La postulante explique que les salaires dans le milieu des artistes sont très bas, particulièrement pour les arts de la scène. La plupart des actrices et acteurs dans la culture sont employés en contrats à durée déterminée (CDD) parfois de très courte durée. Le salaire médian vaudois dans le secteur des arts de la scène est estimé à moins de 4000 francs par mois. Les arts de la scène produisent des spectacles montés par des compagnies indépendantes qui doivent rassembler suffisamment d'argent en faisant appel à des soutiens. La situation est également complexe dans les arts visuels, sachant que les personnes travaillent souvent à temps partiel dans d'autres professions. En plus des salaires bas, la prévoyance des artistes est faible. Par conséquent, elles et ils se retrouvent très souvent dans une situation précaire au moment de la retraite.
Le Conseil d'État est conscient de la précarité des actrices et acteurs des secteurs de la culture. Dans le cadre de son Programme de législature, le Conseil d'État veut favoriser les collaborations interdépartementales, intercantonales, nationales et intercommunales, en faveur de l'économie culturelle et de l'amélioration des conditions de travail des professions culturelles par le renforcement des dispositifs adaptés à la diversité des métiers artistiques. Il est relevé que l'État de Vaud n'est pas l'employeur des actrices et ne se substitue pas à leurs employeurs, mais peut agir à différents niveaux. Au niveau cantonal, l'État a aidé à la création d'une coopérative qui œuvre dans le domaine de la location de services. Cette entité agit comme organe d'encaissement et en tant qu'employeur du secteur des musiques actuelles pour toutes les prestations où les artistes n'ont pas d'employeur. En outre, le SERAC soutient plusieurs faîtières ainsi que des structures d'encadrement pour que celles-ci puissent établir des états des lieux de leur discipline et émettre des recommandations. Au niveau intercantonal, plusieurs mesures seront mises en place, comme l'amélioration de la rémunération des actrices et acteurs culturels et de leur prévoyance professionnelle ou la clarification de leur statut juridique et économique.
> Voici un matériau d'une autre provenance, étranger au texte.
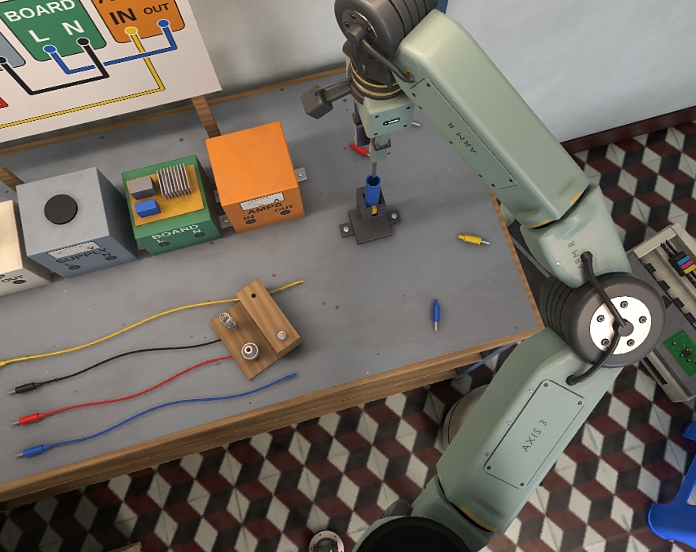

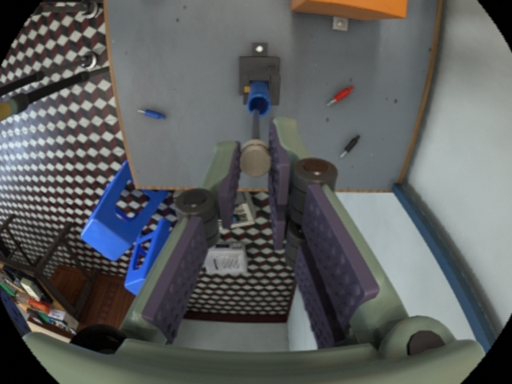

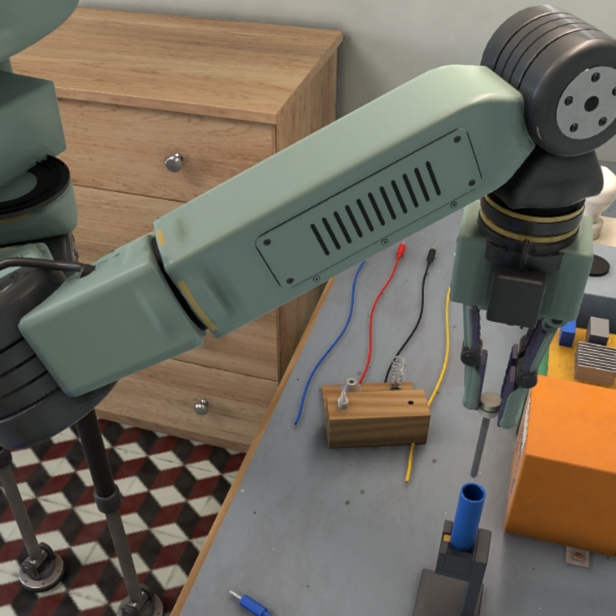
La cheffe du SERAC ajoute que la situation est très diverse selon le domaine artistique. Dans le milieu des arts de la scène, une surproduction est observée en lien avec le nombre élevé de compagnies, ce qui a créé un déséquilibre par rapport à la quantité de théâtres disponibles et au public. La Commission romande de la diffusion des spectacles (Corodis) a réalisé un rapport évoquant certaines pistes pour résoudre ce problème. L'État est subsidiaire et n'est donc qu’un parmi plusieurs intervenants, d'où le travail effectué avec d'autres cantons. Les compagnies doivent trouver des collaborations avec d'autres partenaires, par exemple la Loterie Romande.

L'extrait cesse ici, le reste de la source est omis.